Wednesday, March 15, 2017

The Second Amendment – Headed to the Supreme Court

On February 21st, in Kolbe v. Hogan, the United States Fourth Circuit Court of Appeals issued an en banc (the full bench) ruling to uphold a Maryland statute that banned assault weapons and detachable oversized magazines. The fundamental premise was that the Second Amendment does not give citizens the right to own military assault weapons. “The court leaned its decision on the 2008 Supreme Court ruling in District of Columbia v. Heller. Heller concluded that the Second Amendment does indeed allow the right to bear arms, but isn't unlimited — a decision that opened up the discussion on whether assault weapons go beyond the limits of Second Amendment protections.” AOL.com, February 22nd.
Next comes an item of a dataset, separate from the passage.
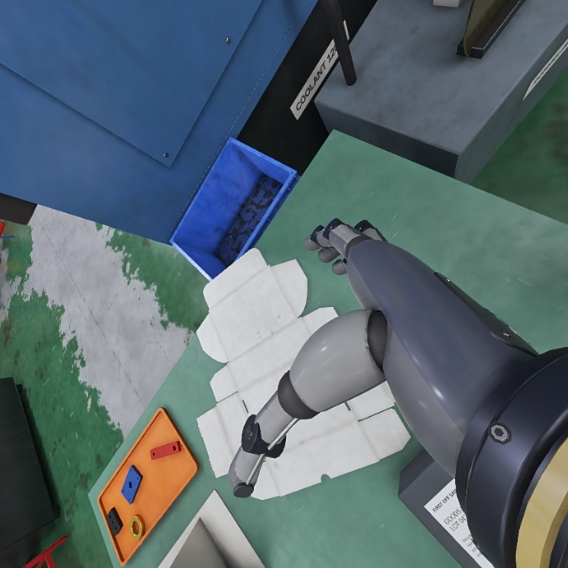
With a massive array of amicus briefs from states attorneys general aligned on both sides of the issue, the National Rifle Association, gun owners associations, gun safety organizations, etc., etc., the court made its feelings known with the opening lines from Robert Bruce King, a Clinton appointee writing for the majority:
On the morning of December 14, 2012, in Newtown, Connecticut, a gunman used an AR-15-type Bushmaster rifle and detachable thirty-round magazines to murder twenty first-graders and six adults in the Sandy Hook Elementary School. Two additional adults were injured by gunfire, and just twelve children in the two targeted classrooms were not shot. Nine terrified children ran from one of the classrooms when the gunman paused to reload, while two youngsters successfully hid in a restroom. Another child was the other classroom’s sole survivor. In all, the gunman fired at least 155 rounds of ammunition within five minutes, shooting each of his victims multiple times.
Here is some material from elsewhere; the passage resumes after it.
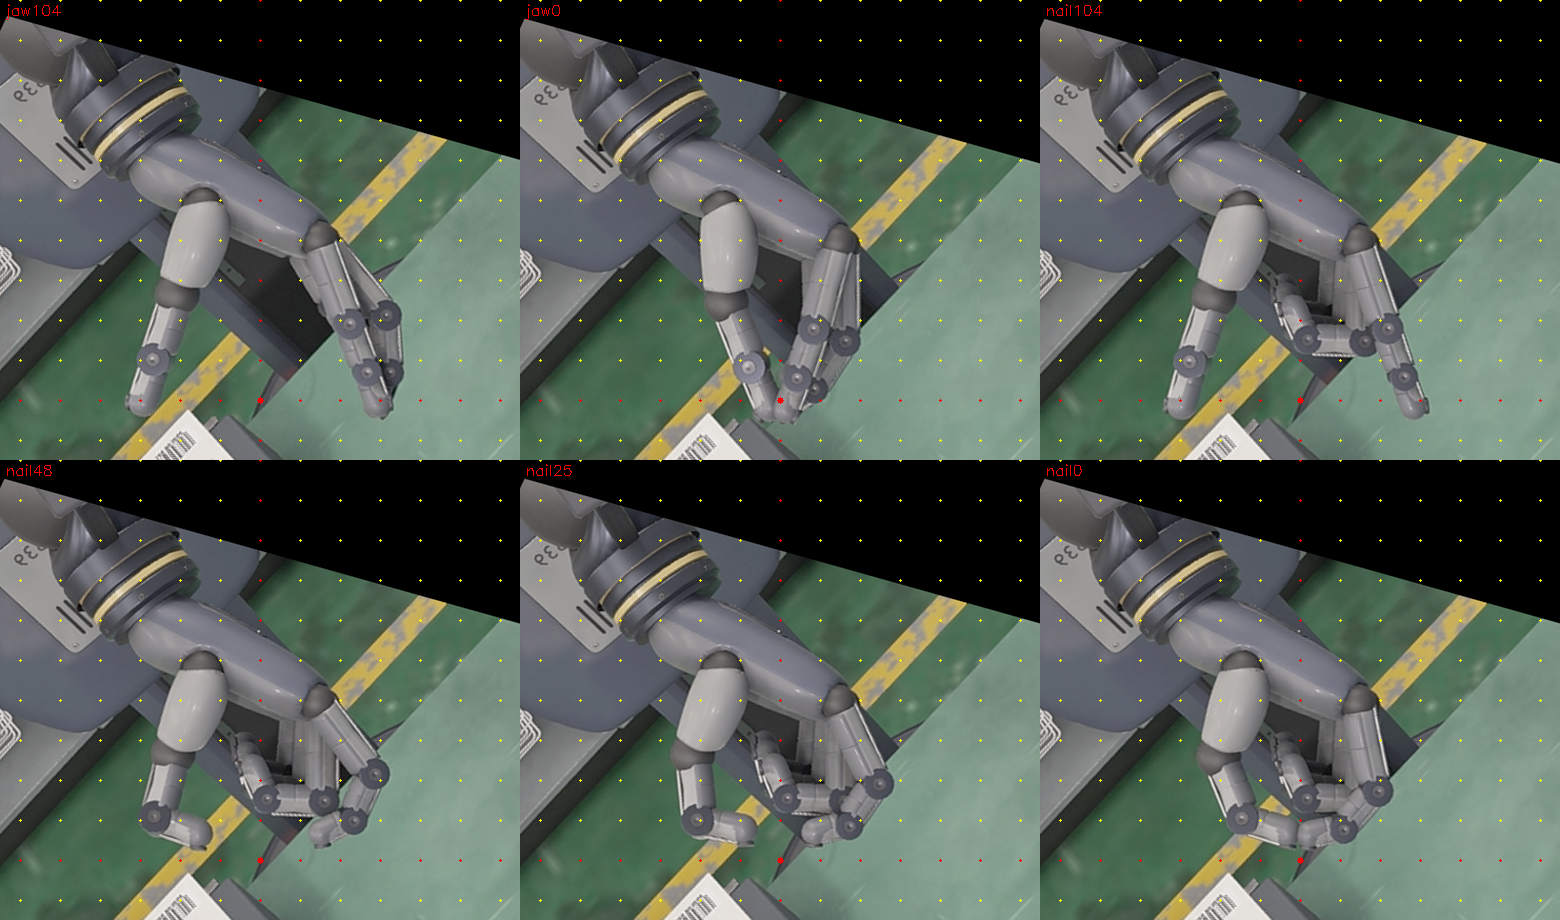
Both before and after Newtown, similar military-style rifles and detachable magazines have been used to perpetrate mass shootings in places whose names have become synonymous with the slaughters that occurred there — like Aurora, Colorado (twelve killed and at least fifty-eight wounded in July 2012 in a movie theater), and San Bernardino, California (fourteen killed and more than twenty wounded in December 2015 at a holiday party). In the early morning hours of June 12, 2016, a gunman killed forty-nine and injured fifty-three at the Pulse night club  in Orlando, Florida, making it the site of this country’s deadliest mass shooting yet.   According to news reports, the Orlando gunman used a Sig Sauer MCX, a semiautomatic rifle that was developed at the request of our Army’s special forces and is known in some military circles as the “Black Mamba.” Other massacres have been carried out with handguns equipped with magazines holding more than ten rounds, including those at Virginia Tech (thirty-two killed and at least seventeen wounded in April 2007) and Fort Hood, Texas (thirteen killed and more than thirty wounded in November 2009), as well as in Binghamton, New York (thirteen killed and four wounded in April 2009 at an immigration center), and Tucson, Arizona (six killed and thirteen wounded in January 2011 at a congresswoman’s constituent meeting in a grocery store parking lot).
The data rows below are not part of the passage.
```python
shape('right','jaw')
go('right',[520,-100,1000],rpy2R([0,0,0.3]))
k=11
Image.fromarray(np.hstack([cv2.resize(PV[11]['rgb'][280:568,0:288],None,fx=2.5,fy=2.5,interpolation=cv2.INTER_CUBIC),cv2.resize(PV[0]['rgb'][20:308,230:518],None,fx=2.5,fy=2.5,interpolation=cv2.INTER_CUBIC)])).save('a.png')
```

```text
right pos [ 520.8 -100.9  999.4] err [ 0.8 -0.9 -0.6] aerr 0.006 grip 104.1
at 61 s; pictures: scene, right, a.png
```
In response to Newtown and other mass shootings, the duly elected members of the General Assembly of Maryland saw fit to enact the State’s Firearm Safety Act of 2013 (the “FSA”), which bans the AR-15 and other military-style rifles and shotguns (referred to as “assault weapons”) and detachable large-capacity magazines. The plaintiffs in these proceedings contest the constitutionality of the FSA with a pair of Second Amendment claims — one aimed at the assault weapons ban, the other at the prohibition against large-capacity magazines —   plus Fourteenth Amendment equal protection and due process claims.

The plaintiffs obviously lost, at least at this stage of the appellate process. But this is like to find its way to the U.S. Supreme Court, and most probably decided with a new, Trump-appointed justice on the bench. It’s hard to read the above words and think that there is any justification for anyone in our country to own such weapons. And still the U.S. Senate just voted successfully to rescind an Obama administration executive order than would, though background checks and related materials, have denied mentally ill persons the right to own guns.
It is equally hard to justify why there is a GOP groundswell in support of an NRA-lobbied proposal to allow silencers to be completely legal. Arguing that gun enthusiasts need to protect their hearing (wear ear protectors at the range folks!), the NRA would like to allow a fairly unrestricted use of silencers across the board. Just think how much more time the use of a silencer would give a mass murderer before he or she were detected and law enforcement called. And trust me, the bulk of the police community in the United States doesn’t like this any more than I do. Are we out of our minds?
I’m Peter Dekom, and the rest of the world stands in wonder how we continue to allow such open and free dissemination of our own mini-weapons of massive destruction to flow rather freely though our entire society.